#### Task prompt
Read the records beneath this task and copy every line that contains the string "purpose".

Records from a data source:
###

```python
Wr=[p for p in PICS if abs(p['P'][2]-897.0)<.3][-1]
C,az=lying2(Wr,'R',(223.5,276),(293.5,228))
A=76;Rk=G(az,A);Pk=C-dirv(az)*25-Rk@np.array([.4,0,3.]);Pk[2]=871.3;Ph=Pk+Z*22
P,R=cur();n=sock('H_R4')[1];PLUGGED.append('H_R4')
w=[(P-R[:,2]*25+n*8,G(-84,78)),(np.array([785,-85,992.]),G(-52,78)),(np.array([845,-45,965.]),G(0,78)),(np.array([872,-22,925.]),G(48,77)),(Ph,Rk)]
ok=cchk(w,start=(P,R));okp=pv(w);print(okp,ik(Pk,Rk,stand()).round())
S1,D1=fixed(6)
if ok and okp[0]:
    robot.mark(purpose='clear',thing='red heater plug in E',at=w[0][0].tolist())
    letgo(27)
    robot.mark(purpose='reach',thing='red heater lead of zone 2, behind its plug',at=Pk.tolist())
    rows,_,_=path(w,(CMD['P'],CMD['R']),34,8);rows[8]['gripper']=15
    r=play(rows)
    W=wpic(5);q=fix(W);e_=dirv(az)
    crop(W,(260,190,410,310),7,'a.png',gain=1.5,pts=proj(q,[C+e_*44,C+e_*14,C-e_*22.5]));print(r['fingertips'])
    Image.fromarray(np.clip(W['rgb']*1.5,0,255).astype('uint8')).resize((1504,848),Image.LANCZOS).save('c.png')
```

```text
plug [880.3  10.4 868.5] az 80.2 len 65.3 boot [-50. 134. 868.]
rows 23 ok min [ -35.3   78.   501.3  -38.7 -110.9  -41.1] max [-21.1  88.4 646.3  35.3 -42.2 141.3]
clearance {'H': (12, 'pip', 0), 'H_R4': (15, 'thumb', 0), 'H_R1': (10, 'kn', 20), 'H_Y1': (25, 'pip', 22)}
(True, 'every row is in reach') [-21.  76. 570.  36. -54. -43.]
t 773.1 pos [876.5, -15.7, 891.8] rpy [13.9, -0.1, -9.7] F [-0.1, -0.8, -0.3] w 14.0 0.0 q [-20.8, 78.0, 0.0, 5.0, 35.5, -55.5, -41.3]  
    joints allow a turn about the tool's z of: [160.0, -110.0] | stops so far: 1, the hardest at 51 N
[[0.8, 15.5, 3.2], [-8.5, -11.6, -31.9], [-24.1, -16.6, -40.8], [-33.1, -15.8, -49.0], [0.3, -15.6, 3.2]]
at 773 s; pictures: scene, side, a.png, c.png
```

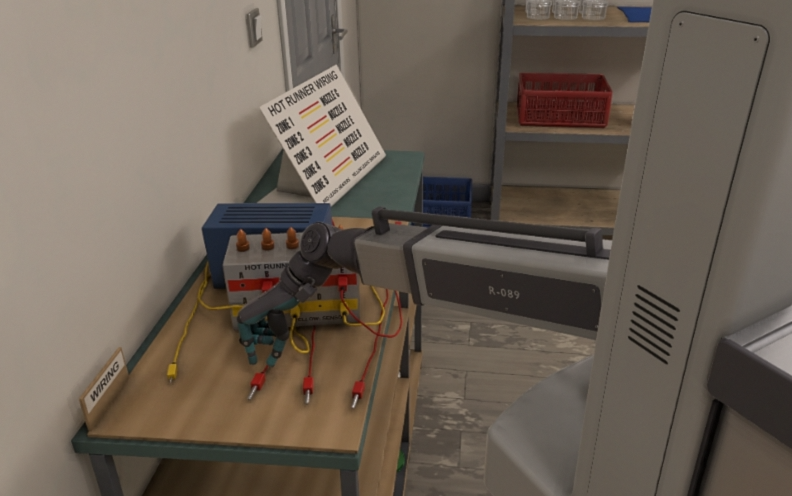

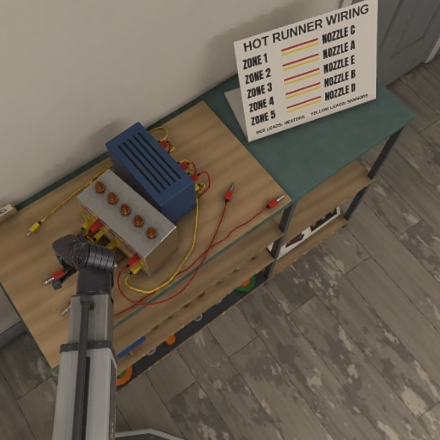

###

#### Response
    robot.mark(purpose='clear',thing='red heater plug in E',at=w[0][0].tolist())
    robot.mark(purpose='reach',thing='red heater lead of zone 2, behind its plug',at=Pk.tolist())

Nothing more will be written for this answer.